И он проткнул Осипова волевым, стальным взором, который отработал не вчера: переход от уговоров к этой повелительности действовал неотразимо. Осипов против воли кивнул.
— Я предлагаю лишь, чтобы они шли к нам, — закончил Остромов. — И чтобы посредниками между ними и вами были мы как ближайшая к вам форма умственного союза. Что скажете?
Осипов покусал вставочку. Он начинал понимать.
— И что вам конкретно нужно? — спросил он. Это был уже деловой разговор. Тут важно было не перепросить, то есть запросить умеренно, чтобы предложили еще.

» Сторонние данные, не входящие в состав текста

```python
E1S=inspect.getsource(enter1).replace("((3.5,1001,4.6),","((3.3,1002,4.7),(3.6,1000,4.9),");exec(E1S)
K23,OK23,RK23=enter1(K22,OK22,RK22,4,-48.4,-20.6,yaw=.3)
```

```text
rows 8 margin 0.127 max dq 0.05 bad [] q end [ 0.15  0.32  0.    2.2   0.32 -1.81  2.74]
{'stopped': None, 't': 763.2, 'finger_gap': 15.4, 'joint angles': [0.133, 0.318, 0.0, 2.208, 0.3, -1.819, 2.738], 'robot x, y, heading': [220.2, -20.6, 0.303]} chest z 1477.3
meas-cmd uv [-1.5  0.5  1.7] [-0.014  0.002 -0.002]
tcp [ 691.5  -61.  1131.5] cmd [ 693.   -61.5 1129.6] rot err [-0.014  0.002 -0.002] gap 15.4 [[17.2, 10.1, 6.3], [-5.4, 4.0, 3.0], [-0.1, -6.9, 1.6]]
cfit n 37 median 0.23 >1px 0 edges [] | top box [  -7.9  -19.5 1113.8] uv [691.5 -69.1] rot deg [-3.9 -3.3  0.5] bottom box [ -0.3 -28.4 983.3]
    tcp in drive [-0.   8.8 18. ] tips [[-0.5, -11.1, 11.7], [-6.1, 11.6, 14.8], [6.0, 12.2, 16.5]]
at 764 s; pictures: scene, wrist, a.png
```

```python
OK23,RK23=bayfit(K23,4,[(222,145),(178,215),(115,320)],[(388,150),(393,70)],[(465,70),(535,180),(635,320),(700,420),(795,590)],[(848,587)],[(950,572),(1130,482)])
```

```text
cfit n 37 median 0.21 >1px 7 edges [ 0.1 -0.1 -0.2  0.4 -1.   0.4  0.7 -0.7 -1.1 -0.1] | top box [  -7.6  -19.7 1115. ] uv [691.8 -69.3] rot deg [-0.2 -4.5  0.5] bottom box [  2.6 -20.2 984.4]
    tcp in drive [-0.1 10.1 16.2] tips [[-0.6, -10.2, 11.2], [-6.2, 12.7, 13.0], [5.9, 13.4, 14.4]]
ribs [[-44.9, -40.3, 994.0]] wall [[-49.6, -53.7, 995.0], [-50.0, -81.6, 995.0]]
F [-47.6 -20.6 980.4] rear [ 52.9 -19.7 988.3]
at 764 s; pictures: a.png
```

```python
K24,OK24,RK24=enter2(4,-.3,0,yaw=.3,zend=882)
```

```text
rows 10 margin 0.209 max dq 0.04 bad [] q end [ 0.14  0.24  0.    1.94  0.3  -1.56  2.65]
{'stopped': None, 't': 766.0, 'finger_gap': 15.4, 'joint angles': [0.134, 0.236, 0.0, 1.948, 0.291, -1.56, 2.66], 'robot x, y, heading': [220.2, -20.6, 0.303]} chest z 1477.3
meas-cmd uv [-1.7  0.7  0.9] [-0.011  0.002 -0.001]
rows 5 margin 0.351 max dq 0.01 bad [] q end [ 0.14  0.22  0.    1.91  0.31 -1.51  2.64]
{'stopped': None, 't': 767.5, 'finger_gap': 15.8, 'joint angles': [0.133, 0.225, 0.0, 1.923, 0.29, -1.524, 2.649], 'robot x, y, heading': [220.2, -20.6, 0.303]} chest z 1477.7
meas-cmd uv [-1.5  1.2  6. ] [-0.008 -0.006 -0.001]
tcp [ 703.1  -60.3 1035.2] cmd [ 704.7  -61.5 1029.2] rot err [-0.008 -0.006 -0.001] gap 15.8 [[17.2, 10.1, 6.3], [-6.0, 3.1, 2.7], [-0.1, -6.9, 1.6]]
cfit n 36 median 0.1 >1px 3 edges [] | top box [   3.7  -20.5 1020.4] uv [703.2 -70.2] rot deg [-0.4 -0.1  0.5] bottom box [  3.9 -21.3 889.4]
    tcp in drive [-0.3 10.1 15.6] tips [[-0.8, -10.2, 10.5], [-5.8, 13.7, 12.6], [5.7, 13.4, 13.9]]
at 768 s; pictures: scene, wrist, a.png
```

— Для начала, — осторожно, как бы соображая на ходу, сказал Остромов, — никаких специальных просьб, кроме нескольких «не». Не запрещать собрания, не отнимать реликвии, не присылать на каждое заседание нового агента, — один, как вы понимаете, может присутствовать постоянно, если вы не удовлетворитесь моими докладами и честным словом. — Он слегка поклонился. — Поймите, я не преследую целей материальных. Я хочу лишь, чтобы Великая ложа после так называемого Гранд Силанум, который мы приняли в девятнадцатом году, продолжала заседать для дальнейшего усовершенствования. Душа — или, если хотите, знание, — так же портятся в бездействии, как тело без гимнастики. Разрешите нас — и мы приведем к вам всех, а знакомства мои, будьте покойны, довольно обширны…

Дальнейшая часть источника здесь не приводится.